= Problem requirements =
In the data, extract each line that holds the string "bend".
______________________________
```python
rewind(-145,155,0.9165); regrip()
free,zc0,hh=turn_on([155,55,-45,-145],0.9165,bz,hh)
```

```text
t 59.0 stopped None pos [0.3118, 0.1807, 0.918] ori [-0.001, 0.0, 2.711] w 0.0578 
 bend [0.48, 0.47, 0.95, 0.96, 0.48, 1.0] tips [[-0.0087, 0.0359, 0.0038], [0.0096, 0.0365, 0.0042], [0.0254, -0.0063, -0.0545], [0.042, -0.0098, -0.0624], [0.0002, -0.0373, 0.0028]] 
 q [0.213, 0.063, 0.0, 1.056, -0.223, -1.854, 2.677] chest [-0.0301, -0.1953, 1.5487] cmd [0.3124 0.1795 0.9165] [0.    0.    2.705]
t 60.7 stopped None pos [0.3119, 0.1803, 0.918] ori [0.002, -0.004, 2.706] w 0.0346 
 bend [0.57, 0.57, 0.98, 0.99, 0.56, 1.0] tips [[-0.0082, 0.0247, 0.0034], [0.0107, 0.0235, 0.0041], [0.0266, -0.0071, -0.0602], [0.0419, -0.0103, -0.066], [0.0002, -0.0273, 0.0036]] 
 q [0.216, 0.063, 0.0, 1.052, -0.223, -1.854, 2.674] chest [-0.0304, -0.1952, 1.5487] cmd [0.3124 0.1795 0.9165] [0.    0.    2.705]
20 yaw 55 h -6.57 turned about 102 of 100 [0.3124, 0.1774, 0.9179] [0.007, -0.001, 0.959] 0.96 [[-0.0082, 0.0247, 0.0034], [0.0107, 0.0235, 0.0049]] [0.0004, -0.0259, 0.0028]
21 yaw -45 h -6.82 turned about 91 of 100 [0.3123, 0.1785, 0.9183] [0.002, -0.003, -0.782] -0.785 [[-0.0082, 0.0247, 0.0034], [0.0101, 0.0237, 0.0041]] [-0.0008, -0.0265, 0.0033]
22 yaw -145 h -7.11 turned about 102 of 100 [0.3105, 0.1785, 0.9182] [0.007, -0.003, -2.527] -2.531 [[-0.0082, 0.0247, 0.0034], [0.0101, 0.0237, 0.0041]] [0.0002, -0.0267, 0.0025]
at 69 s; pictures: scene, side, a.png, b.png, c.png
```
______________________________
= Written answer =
 bend [0.48, 0.47, 0.95, 0.96, 0.48, 1.0] tips [[-0.0087, 0.0359, 0.0038], [0.0096, 0.0365, 0.0042], [0.0254, -0.0063, -0.0545], [0.042, -0.0098, -0.0624], [0.0002, -0.0373, 0.0028]] 
 bend [0.57, 0.57, 0.98, 0.99, 0.56, 1.0] tips [[-0.0082, 0.0247, 0.0034], [0.0107, 0.0235, 0.0041], [0.0266, -0.0071, -0.0602], [0.0419, -0.0103, -0.066], [0.0002, -0.0273, 0.0036]] 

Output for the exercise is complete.